Коммэ еще раз поклонился и замолчал. Мрачный, как туча, Конт Абн позволил себе задать ему вопрос:
— Нет ли у вас сведений о том, откуда у самозванца собственная армия?
— Мы не успели провести никаких серьезных расследований, все случилось слишком быстро. Не удалось даже проследить из каких земель появляются караваны с товарами и сопровождающие их «приказные». Такое чувство, что они возникают из воздуха…
— Я думаю… — вклинился вдруг престарелый Симон да Жэ, — здесь не обходится без колдовства. Вы, молодые, не верите старым книгам и считаете, что черные знания давным давно ушли из Мира. А некоторые даже полагают, что их и вовсе не было! Что все это бабушкины сказки. Но, демон меня возьми, что-то тут нечисто… простите уж старого человека, ваше величество, но я должен был это сказать.
Все замолчали. Улаф встал со своего кресла, заложил руки за спину и принялся нервно прохаживаться по комнате. Конт Абн, так и не присевший, и фоксийцы ждали, что скажет король. Тот вдруг спросил:
— А что с вашими семьями, благородные господа?
— Я одинок, — просто сказал да Жэ.
— Отдавая все свое время службе, я не обзавелся семьей, ваше величество, — поклонился Коммэ, — Поэтому мы с почтенным дюком бежали из Фоксии без бремени на сердце. Наши же молодые спутники не замешаны в каких-либо предприятиях против Морини, кроме этой поездки. Надеюсь, они смогут благополучно вернуться домой.
— Я хотел бы предоставить вам убежище в Равнланде, — предложил Улаф.
— Благодарим вас, ваше величество, но здесь мы не сумеем спрятаться от самозванца. Его ищейки слишком хороши, — покачал головой фоксиец, — Наша дорога лежит в Алтанские степи. Мы полагаем, что там «Приказные дома» Морини будут построены нескоро.
— Прошу вас хотя бы заночевать в моем дворце. Конт Абн позаботится о вашем устройстве и о вашем снабжении! — воскликнул король.
— К сожалению, нам нужно отправляться сейчас же, — с достоинством отклонил предложение Коммэ, — Нам следует двигаться быстро и желательно ночью. Но вот от пополнения припасов мы не откажемся…
— Будет сделано, — опередил приказание короля конт Абн.

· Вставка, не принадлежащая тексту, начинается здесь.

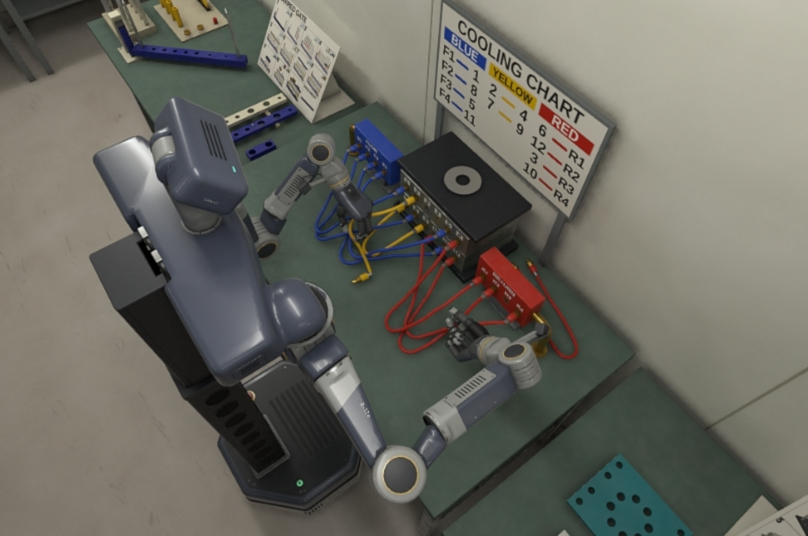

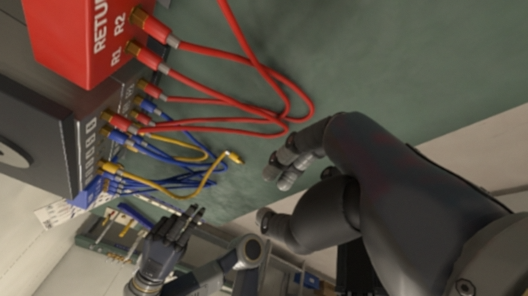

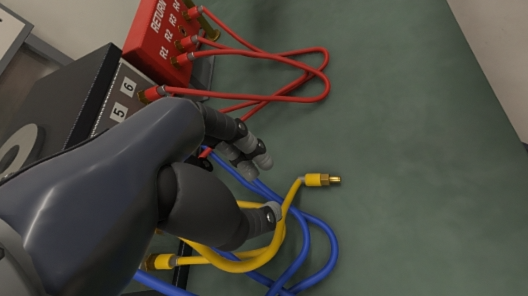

— Тогда… — Улаф развел руками, — Тогда примите мою благодарность за вашу смелость и благородство. Не скрою, вы принесли нерадостные для меня и всего Равнланда известия, но… Еще раз спасибо, господа. Король не забудет вас и… и поддержит в годы изгнания. Мы обсудим это с лордом Абном.
Теперь же я прощаюсь с вами. Счастливого вам пути. О нашем разговоре никто не узнает.

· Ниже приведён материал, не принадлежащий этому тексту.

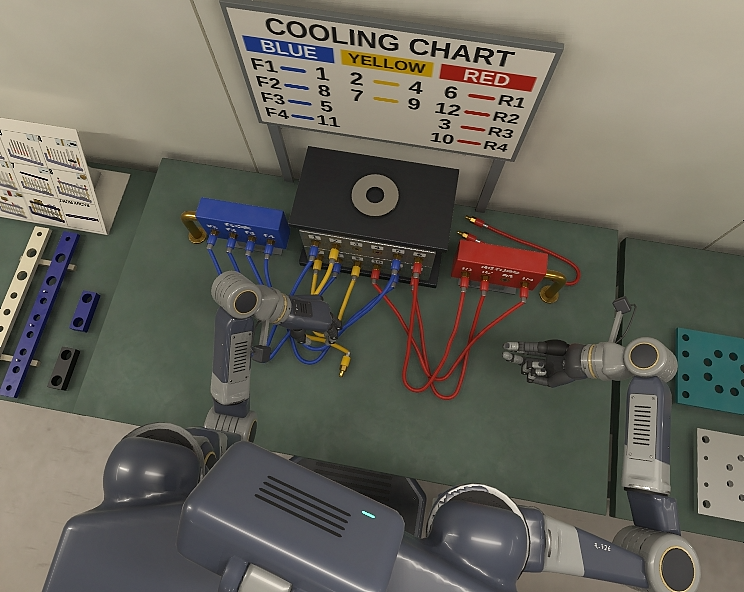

Фоксийцы встали со своих мест и дружно поклонились королю Вороновой Земли:
— Прощайте, ваше величество!
Вспоминая встречу с беглецами из Фоксии, Улаф машинально ел бисквиты и сыр. Ему предстоял тяжелый разговор с начальником Королевского Ока Абном. Король знал, что тот предложит — пока не поздно, силой прекратить власть Дюка Морини, захватить Приказные дома и неожиданной атакой уничтожить армию самозванца, которая стояла лагерем неподалеку от столицы.

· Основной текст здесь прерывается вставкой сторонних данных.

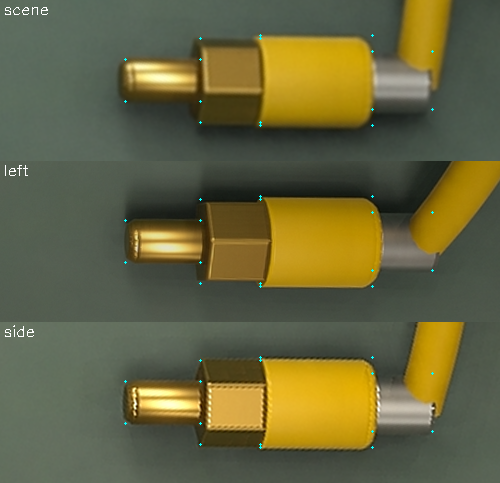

Также король доподлинно знал, что он ответит на предложение конта Абна. Он понял это еще вчера — сразу после разговора с фоксийцами. Именно поэтому Улаф целенаправленно, с мрачным удовлетворением напивался ночью и продолжал поддерживать себя вином сейчас.
Доев последний бисквит, Улаф поднялся с постели, добыл себе еще один бокал «Белого Дождя» и опрокинул его одним махом. Затем он открыл дверь спальни и крикнул в темноту коридора: — Толлер, умываться!